Starting on December 23, 2007, the soldiers were given ten days off so they could spend the holiday season with their families. Desma returned to Rockport and tried to create a festive air. She was still shopping on Christmas Eve, but she stayed up late to wrap each gift. They celebrated Paige's birthday, which fell on New Year's Eve. Mary Bell and her boyfriend got married on New Year's Day, and Desma was the maid of honor. At the wedding Mary's mother said, “How could you let this happen?” Desma said, “I tried to talk her out of it.” Nobody thought the union would bring Mary happiness. The groom was due to leave for an Iraq deployment in two days, and the couple had not been given enough time to build a strong relationship. Mary was upset that she was not going to Iraq with her husband and her maid of honor. All the people she cared about were going, and she knew they were going to come back altered in ways that would make it impossible to be close to them unless you had been there, too.

And then it was time to go. On January 3, 2008, the Indiana National Guard threw an enormous send-off for the 76th Infantry Brigade in the old RCA Dome in Indianapolis. Three thousand four hundred uniformed soldiers from the 76th as well as fifteen thousand family members filled the stadium. The soldiers hailed from ninety of Indiana's ninety-two counties and represented Indiana's largest single deployment since World War II. During the coming year, Indiana would have more members of its National Guard deployed than any other state in the Union. By this point, the war in Iraq had been grinding along for five long years; after a slew of quick victories, and that optimistic moment when it seemed as though the war might end in a matter of months, things had bogged down. Every year had brought a steady rise in the number of violent incidents. The removal of Saddam Hussein had created a power vacuum, the elections had not solved the leadership issue, and the insurgency had blossomed into such a powerful force that some people were calling what was happening a full-scale civil war. The previous year had been the worst yet, in terms of the number of attacks on infrastructure, the number of homemade bombs, and the number of ambushes involving snipers, grenades, mortars, rockets, and surface-to-air missile attacks. The average number of attacks per month had climbed to more than five thousand. General David Petraeus had been named
commander of all US troops in Iraq and had spent previous months implementing counterinsurgency strategies. Infantry soldiers who had been trained to kill the enemy were being asked to protect the friendly segments of the Iraqi population instead. The counterinsurgency doctrine was proving labor-intensive, time-intensive, and extremely costly, however; President Bush had responded to the latest uptick in sectarian violence by calling for a “New Way Forward,” in the form of a surge in troops. He had just sent 20,000 more soldiers to Iraq, bringing the total number of troops stationed there to 157,000.
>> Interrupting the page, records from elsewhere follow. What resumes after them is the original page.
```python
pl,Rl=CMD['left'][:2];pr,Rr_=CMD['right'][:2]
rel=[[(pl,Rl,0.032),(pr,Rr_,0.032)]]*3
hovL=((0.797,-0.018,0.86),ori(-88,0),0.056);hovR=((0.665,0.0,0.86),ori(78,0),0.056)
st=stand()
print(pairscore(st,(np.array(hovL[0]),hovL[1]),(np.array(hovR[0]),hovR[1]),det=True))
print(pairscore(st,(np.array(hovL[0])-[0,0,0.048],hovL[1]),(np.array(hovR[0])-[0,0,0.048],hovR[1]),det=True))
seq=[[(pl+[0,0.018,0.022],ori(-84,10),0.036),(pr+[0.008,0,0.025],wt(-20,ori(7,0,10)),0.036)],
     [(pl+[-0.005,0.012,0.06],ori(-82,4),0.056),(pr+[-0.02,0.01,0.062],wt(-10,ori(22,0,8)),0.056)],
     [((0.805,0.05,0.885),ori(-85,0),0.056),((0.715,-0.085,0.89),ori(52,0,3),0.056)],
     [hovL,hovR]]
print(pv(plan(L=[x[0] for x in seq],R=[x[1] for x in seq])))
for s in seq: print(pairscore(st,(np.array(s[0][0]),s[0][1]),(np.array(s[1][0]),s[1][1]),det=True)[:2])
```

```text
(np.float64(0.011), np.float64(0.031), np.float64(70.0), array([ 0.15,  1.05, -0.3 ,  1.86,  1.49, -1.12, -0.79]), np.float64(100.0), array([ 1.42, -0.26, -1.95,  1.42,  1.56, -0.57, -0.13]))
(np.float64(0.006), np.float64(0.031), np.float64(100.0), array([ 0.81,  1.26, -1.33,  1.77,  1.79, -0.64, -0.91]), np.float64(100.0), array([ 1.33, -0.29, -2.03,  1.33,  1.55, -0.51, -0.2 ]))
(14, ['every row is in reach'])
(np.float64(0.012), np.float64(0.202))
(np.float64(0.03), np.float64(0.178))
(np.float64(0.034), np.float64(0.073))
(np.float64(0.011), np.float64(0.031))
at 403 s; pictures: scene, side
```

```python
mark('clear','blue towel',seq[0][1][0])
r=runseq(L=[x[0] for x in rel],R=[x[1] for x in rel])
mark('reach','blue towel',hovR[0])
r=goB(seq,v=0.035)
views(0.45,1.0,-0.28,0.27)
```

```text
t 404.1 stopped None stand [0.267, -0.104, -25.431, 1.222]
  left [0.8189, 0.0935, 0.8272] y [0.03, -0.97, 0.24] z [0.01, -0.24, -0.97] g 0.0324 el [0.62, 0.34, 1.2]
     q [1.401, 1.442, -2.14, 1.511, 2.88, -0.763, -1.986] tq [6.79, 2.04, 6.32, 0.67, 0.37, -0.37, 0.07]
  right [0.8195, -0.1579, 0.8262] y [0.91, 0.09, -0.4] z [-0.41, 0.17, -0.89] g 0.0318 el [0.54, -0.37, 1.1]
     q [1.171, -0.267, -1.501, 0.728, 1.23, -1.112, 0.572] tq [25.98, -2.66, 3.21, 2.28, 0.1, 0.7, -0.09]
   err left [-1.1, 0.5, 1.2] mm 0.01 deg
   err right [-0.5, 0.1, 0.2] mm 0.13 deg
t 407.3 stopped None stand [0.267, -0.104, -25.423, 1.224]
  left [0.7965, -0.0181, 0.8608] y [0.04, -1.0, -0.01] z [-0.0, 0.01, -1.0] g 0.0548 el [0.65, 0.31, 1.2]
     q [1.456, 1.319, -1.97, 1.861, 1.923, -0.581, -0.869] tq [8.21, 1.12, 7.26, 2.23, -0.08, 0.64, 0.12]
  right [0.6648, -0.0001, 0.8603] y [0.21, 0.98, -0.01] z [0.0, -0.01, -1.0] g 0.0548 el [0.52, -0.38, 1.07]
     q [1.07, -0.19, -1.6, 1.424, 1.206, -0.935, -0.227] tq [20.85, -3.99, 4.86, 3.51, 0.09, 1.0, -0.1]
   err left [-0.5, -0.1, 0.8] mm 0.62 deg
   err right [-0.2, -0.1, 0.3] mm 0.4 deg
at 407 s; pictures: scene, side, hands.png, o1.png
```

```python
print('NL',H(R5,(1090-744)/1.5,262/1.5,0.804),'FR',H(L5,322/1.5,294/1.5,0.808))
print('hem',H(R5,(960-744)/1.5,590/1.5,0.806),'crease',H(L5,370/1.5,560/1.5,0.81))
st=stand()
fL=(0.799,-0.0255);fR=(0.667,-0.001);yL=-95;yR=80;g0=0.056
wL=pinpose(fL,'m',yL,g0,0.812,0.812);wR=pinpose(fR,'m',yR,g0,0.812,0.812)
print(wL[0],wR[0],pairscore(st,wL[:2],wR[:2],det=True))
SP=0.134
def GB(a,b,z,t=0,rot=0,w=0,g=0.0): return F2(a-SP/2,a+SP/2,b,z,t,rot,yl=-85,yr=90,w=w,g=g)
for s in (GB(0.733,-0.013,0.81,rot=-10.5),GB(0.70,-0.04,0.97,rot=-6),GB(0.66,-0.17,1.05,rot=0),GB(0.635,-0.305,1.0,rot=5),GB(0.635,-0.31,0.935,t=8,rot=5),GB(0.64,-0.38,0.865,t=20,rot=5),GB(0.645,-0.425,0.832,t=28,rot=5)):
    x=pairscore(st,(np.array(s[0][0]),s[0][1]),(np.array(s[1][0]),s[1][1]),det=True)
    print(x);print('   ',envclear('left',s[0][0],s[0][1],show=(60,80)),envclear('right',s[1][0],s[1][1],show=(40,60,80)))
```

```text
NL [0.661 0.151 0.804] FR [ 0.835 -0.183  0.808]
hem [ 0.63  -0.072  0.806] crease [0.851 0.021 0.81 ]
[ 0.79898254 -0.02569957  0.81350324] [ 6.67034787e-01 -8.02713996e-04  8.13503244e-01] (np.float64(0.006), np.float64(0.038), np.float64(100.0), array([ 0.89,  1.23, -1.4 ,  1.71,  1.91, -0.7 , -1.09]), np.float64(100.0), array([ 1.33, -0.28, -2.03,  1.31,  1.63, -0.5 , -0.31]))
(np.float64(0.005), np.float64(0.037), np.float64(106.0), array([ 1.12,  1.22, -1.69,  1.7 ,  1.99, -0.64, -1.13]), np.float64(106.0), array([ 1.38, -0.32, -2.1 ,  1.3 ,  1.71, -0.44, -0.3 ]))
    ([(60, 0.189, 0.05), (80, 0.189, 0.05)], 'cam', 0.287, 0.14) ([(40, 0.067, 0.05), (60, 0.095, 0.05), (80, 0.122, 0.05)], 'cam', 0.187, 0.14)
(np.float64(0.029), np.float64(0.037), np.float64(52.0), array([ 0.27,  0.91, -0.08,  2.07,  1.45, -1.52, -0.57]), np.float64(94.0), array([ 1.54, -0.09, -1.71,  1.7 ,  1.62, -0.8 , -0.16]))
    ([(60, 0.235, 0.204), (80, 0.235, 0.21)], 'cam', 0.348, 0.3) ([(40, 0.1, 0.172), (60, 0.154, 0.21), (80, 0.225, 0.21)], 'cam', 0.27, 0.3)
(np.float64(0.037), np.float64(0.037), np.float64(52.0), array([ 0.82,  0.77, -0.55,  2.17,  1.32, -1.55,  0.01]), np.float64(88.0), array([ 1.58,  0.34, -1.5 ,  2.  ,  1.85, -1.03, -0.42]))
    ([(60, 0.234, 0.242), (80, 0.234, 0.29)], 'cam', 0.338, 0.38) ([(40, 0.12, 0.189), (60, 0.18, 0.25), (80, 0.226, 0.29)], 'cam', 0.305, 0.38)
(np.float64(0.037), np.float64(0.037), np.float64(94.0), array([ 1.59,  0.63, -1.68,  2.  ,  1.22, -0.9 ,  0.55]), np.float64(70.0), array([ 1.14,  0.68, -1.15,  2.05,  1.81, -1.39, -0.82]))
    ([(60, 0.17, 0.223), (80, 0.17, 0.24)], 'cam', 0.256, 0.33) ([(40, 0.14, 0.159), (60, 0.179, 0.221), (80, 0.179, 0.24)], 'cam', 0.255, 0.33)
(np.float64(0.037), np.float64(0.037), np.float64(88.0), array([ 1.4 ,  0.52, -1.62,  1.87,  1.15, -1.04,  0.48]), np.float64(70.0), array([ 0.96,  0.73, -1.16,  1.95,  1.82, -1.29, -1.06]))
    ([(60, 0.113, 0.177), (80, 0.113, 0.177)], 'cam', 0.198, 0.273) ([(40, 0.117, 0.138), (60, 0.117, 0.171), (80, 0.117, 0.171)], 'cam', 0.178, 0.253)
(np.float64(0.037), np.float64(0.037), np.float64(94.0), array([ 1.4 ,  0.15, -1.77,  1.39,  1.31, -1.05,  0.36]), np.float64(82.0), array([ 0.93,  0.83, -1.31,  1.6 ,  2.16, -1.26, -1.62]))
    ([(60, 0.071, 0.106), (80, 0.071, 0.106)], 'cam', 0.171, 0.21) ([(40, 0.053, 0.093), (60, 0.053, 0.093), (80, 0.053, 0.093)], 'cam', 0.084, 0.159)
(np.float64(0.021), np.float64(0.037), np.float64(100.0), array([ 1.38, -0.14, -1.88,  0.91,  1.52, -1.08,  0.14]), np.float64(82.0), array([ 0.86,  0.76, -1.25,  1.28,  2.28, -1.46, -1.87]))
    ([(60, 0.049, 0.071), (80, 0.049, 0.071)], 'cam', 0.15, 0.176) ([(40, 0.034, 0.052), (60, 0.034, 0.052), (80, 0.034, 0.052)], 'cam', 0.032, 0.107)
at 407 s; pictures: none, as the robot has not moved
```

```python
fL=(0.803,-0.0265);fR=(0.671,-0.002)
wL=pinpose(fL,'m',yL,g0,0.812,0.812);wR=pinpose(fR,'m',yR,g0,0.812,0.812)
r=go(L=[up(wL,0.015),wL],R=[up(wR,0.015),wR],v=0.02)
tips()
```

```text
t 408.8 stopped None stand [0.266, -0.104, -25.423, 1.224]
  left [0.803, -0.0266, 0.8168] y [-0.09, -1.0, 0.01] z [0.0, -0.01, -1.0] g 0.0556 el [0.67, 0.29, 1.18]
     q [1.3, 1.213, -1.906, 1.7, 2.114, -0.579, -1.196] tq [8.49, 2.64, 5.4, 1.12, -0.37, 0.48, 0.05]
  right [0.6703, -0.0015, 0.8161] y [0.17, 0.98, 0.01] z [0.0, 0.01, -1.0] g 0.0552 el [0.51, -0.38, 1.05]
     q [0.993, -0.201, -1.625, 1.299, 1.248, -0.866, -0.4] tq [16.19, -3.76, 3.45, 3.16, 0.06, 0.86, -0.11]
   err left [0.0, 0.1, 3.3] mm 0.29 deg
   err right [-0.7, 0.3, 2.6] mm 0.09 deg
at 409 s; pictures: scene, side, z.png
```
As the two wars had ground along, the US military had been drawing heavily from all parts of the military, including the National Guard, and multiple deployments had become routine. For most of the soldiers under the dome, this was their second or third deployment; if they had not already been to Iraq, then they had been to Afghanistan or to Bosnia. Politicians including Governor Mitch Daniels and Senator Richard Lugar delivered speeches to the troops. “Our roles today are backwards,” then Congressman Mike Pence told the crowd (he would later be elected governor of the state). “It is I and all of us on this stage who should be sitting in your seats, and you before the microphone. It is one thing to speak of courage; it is quite another to be courageous.” Pence said it was a significant moment in Operation Iraqi Freedom, a moment of “widening American success,” and asserted that the surge was working. Desma did not know whether that was true; she just knew that she was tired. As the soldiers waited to board buses back to Atterbury, Desma lay down on the floor of the stadium. “I took a nap on the same floor the Colts had spit on,” she would later recall. “You know? I slept on the ground in December, in the cold, waiting for a bus so that I could go to God only knows where and God only knows whether or not I was coming back alive.”